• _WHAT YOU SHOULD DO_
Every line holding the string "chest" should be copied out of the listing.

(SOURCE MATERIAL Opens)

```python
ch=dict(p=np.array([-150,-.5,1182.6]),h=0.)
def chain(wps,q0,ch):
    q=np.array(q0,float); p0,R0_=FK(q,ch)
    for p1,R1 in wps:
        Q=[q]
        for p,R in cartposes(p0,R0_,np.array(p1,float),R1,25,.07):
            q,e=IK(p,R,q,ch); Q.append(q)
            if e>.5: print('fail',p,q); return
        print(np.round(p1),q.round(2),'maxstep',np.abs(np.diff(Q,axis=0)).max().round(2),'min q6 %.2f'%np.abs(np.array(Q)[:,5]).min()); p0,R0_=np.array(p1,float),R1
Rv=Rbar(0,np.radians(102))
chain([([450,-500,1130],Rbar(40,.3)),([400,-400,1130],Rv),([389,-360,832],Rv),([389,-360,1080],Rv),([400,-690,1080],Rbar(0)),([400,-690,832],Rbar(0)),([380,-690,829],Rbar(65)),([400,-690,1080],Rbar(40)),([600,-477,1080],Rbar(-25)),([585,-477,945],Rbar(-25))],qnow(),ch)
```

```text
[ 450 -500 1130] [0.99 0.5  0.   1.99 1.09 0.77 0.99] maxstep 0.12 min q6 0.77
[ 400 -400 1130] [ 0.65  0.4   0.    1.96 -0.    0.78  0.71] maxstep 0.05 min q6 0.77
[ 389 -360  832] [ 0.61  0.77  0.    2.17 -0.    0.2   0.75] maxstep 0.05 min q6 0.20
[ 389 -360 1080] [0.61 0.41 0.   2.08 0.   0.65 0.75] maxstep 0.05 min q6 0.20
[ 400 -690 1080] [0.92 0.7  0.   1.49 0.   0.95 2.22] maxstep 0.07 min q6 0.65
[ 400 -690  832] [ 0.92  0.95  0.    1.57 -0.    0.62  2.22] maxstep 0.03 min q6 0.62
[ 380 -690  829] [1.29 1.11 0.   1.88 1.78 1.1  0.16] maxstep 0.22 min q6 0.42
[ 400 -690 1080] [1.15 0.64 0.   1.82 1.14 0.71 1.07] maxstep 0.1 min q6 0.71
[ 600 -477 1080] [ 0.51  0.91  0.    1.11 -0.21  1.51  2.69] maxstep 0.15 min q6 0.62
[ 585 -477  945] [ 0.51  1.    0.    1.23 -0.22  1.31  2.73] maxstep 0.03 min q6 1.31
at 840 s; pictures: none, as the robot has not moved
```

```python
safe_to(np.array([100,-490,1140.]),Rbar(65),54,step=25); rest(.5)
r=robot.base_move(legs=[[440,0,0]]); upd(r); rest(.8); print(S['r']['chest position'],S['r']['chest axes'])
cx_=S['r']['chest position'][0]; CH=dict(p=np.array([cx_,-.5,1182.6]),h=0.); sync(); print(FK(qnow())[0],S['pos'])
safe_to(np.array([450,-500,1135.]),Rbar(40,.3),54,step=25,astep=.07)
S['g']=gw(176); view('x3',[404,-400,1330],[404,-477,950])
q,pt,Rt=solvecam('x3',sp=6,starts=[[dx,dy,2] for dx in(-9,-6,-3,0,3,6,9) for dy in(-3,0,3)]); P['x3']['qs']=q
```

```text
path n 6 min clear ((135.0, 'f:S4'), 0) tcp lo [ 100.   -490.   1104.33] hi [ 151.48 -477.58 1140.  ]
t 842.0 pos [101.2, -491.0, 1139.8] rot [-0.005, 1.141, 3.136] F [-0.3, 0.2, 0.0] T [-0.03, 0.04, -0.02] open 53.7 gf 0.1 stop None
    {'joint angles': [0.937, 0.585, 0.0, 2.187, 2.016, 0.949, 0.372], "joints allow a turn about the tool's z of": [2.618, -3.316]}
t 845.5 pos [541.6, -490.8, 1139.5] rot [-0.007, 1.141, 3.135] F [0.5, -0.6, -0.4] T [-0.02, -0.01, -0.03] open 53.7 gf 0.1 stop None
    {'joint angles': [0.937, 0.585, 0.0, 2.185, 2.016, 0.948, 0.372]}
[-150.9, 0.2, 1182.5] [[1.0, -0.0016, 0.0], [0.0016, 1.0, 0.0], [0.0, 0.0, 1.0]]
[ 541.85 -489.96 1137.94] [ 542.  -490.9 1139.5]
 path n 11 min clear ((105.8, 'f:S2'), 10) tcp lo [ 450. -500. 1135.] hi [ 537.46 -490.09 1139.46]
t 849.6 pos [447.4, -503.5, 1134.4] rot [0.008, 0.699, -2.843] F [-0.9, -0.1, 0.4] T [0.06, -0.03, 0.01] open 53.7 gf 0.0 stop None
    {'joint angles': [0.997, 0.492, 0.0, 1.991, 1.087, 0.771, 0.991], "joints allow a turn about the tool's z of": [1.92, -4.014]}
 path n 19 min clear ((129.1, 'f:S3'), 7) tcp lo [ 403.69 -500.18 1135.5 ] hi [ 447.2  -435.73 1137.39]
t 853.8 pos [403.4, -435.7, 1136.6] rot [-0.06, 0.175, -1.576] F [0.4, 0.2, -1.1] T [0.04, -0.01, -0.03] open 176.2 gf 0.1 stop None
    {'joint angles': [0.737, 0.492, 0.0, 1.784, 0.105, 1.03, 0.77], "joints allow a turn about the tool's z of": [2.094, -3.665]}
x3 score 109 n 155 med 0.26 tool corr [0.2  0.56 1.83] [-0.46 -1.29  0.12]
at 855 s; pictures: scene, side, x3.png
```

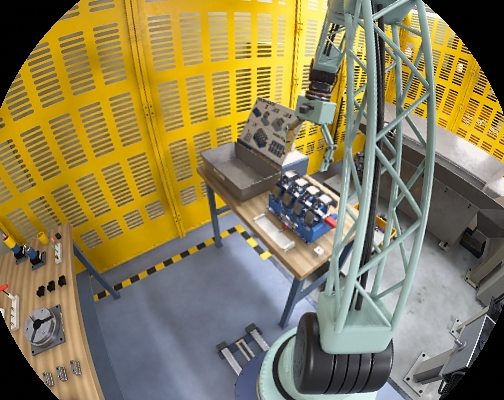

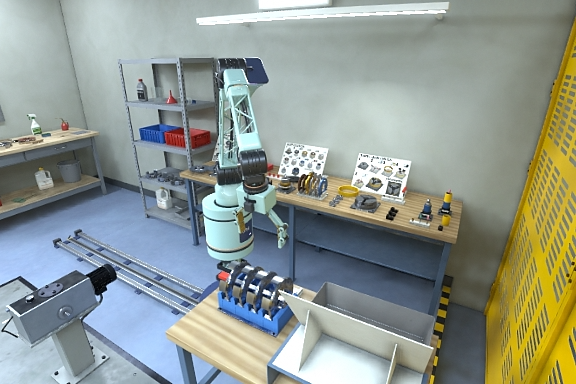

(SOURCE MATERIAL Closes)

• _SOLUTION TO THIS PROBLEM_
r=robot.base_move(legs=[[440,0,0]]); upd(r); rest(.8); print(S['r']['chest position'],S['r']['chest axes'])
cx_=S['r']['chest position'][0]; CH=dict(p=np.array([cx_,-.5,1182.6]),h=0.); sync(); print(FK(qnow())[0],S['pos'])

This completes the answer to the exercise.